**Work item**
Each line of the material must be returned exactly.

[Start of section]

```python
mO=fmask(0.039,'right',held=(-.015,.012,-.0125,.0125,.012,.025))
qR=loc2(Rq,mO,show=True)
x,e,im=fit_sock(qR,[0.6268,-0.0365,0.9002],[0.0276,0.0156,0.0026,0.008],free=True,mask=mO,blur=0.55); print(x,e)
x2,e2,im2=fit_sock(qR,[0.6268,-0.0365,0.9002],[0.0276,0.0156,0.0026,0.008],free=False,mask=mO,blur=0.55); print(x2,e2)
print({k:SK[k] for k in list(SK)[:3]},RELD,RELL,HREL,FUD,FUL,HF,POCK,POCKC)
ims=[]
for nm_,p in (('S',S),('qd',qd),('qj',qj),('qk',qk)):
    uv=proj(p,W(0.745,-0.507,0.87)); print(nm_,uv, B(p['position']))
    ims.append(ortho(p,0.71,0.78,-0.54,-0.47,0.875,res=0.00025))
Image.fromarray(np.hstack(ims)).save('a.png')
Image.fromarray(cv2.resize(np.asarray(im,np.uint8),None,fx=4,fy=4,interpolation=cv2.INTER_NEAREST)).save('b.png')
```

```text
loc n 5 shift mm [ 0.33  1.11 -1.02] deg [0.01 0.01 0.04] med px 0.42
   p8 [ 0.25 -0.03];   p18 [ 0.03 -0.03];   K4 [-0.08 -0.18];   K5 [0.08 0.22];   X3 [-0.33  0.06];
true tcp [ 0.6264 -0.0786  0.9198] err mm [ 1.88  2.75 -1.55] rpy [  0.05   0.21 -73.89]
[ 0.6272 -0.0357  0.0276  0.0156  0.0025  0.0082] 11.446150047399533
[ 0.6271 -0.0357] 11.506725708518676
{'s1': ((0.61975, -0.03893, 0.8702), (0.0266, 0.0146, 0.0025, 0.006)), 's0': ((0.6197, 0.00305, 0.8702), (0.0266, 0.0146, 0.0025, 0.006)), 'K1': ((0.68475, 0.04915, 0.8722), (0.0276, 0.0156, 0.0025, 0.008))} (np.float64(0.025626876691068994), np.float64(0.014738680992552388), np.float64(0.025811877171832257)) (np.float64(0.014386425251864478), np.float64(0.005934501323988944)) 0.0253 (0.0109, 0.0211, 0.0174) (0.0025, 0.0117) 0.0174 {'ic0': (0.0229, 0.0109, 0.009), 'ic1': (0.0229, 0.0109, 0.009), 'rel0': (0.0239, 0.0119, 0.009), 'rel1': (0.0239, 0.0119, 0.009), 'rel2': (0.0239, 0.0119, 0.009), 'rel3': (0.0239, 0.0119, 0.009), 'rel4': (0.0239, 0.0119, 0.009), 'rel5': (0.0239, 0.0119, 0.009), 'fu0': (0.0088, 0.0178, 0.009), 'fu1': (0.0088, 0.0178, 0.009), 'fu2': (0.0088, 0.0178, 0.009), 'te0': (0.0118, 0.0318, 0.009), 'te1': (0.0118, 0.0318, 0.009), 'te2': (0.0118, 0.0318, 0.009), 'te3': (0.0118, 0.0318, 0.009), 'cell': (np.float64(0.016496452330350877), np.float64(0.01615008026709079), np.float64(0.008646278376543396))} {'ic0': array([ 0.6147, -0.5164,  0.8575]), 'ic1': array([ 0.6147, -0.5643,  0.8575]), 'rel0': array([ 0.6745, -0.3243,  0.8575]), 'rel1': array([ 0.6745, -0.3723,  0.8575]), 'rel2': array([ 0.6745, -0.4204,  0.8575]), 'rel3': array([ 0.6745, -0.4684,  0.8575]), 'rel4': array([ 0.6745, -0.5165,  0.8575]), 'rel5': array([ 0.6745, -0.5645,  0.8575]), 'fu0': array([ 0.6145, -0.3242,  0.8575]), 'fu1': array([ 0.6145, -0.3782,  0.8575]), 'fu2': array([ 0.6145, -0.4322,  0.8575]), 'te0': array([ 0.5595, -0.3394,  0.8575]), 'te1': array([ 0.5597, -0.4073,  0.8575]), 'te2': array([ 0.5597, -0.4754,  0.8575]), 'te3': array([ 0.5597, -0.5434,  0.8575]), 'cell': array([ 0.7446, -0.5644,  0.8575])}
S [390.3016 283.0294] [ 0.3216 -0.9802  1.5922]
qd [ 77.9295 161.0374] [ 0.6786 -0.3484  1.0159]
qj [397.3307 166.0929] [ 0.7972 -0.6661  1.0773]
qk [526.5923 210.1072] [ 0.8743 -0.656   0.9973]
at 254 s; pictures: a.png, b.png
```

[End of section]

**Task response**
```python
mO=fmask(0.039,'right',held=(-.015,.012,-.0125,.0125,.012,.025))
qR=loc2(Rq,mO,show=True)
x,e,im=fit_sock(qR,[0.6268,-0.0365,0.9002],[0.0276,0.0156,0.0026,0.008],free=True,mask=mO,blur=0.55); print(x,e)
x2,e2,im2=fit_sock(qR,[0.6268,-0.0365,0.9002],[0.0276,0.0156,0.0026,0.008],free=False,mask=mO,blur=0.55); print(x2,e2)
print({k:SK[k] for k in list(SK)[:3]},RELD,RELL,HREL,FUD,FUL,HF,POCK,POCKC)
ims=[]
for nm_,p in (('S',S),('qd',qd),('qj',qj),('qk',qk)):
    uv=proj(p,W(0.745,-0.507,0.87)); print(nm_,uv, B(p['position']))
    ims.append(ortho(p,0.71,0.78,-0.54,-0.47,0.875,res=0.00025))
Image.fromarray(np.hstack(ims)).save('a.png')
Image.fromarray(cv2.resize(np.asarray(im,np.uint8),None,fx=4,fy=4,interpolation=cv2.INTER_NEAREST)).save('b.png')
```

```text
loc n 5 shift mm [ 0.33  1.11 -1.02] deg [0.01 0.01 0.04] med px 0.42
   p8 [ 0.25 -0.03];   p18 [ 0.03 -0.03];   K4 [-0.08 -0.18];   K5 [0.08 0.22];   X3 [-0.33  0.06];
true tcp [ 0.6264 -0.0786  0.9198] err mm [ 1.88  2.75 -1.55] rpy [  0.05   0.21 -73.89]
[ 0.6272 -0.0357  0.0276  0.0156  0.0025  0.0082] 11.446150047399533
[ 0.6271 -0.0357] 11.506725708518676
{'s1': ((0.61975, -0.03893, 0.8702), (0.0266, 0.0146, 0.0025, 0.006)), 's0': ((0.6197, 0.00305, 0.8702), (0.0266, 0.0146, 0.0025, 0.006)), 'K1': ((0.68475, 0.04915, 0.8722), (0.0276, 0.0156, 0.0025, 0.008))} (np.float64(0.025626876691068994), np.float64(0.014738680992552388), np.float64(0.025811877171832257)) (np.float64(0.014386425251864478), np.float64(0.005934501323988944)) 0.0253 (0.0109, 0.0211, 0.0174) (0.0025, 0.0117) 0.0174 {'ic0': (0.0229, 0.0109, 0.009), 'ic1': (0.0229, 0.0109, 0.009), 'rel0': (0.0239, 0.0119, 0.009), 'rel1': (0.0239, 0.0119, 0.009), 'rel2': (0.0239, 0.0119, 0.009), 'rel3': (0.0239, 0.0119, 0.009), 'rel4': (0.0239, 0.0119, 0.009), 'rel5': (0.0239, 0.0119, 0.009), 'fu0': (0.0088, 0.0178, 0.009), 'fu1': (0.0088, 0.0178, 0.009), 'fu2': (0.0088, 0.0178, 0.009), 'te0': (0.0118, 0.0318, 0.009), 'te1': (0.0118, 0.0318, 0.009), 'te2': (0.0118, 0.0318, 0.009), 'te3': (0.0118, 0.0318, 0.009), 'cell': (np.float64(0.016496452330350877), np.float64(0.01615008026709079), np.float64(0.008646278376543396))} {'ic0': array([ 0.6147, -0.5164,  0.8575]), 'ic1': array([ 0.6147, -0.5643,  0.8575]), 'rel0': array([ 0.6745, -0.3243,  0.8575]), 'rel1': array([ 0.6745, -0.3723,  0.8575]), 'rel2': array([ 0.6745, -0.4204,  0.8575]), 'rel3': array([ 0.6745, -0.4684,  0.8575]), 'rel4': array([ 0.6745, -0.5165,  0.8575]), 'rel5': array([ 0.6745, -0.5645,  0.8575]), 'fu0': array([ 0.6145, -0.3242,  0.8575]), 'fu1': array([ 0.6145, -0.3782,  0.8575]), 'fu2': array([ 0.6145, -0.4322,  0.8575]), 'te0': array([ 0.5595, -0.3394,  0.8575]), 'te1': array([ 0.5597, -0.4073,  0.8575]), 'te2': array([ 0.5597, -0.4754,  0.8575]), 'te3': array([ 0.5597, -0.5434,  0.8575]), 'cell': array([ 0.7446, -0.5644,  0.8575])}
S [390.3016 283.0294] [ 0.3216 -0.9802  1.5922]
qd [ 77.9295 161.0374] [ 0.6786 -0.3484  1.0159]
qj [397.3307 166.0929] [ 0.7972 -0.6661  1.0773]
qk [526.5923 210.1072] [ 0.8743 -0.656   0.9973]
at 254 s; pictures: a.png, b.png
```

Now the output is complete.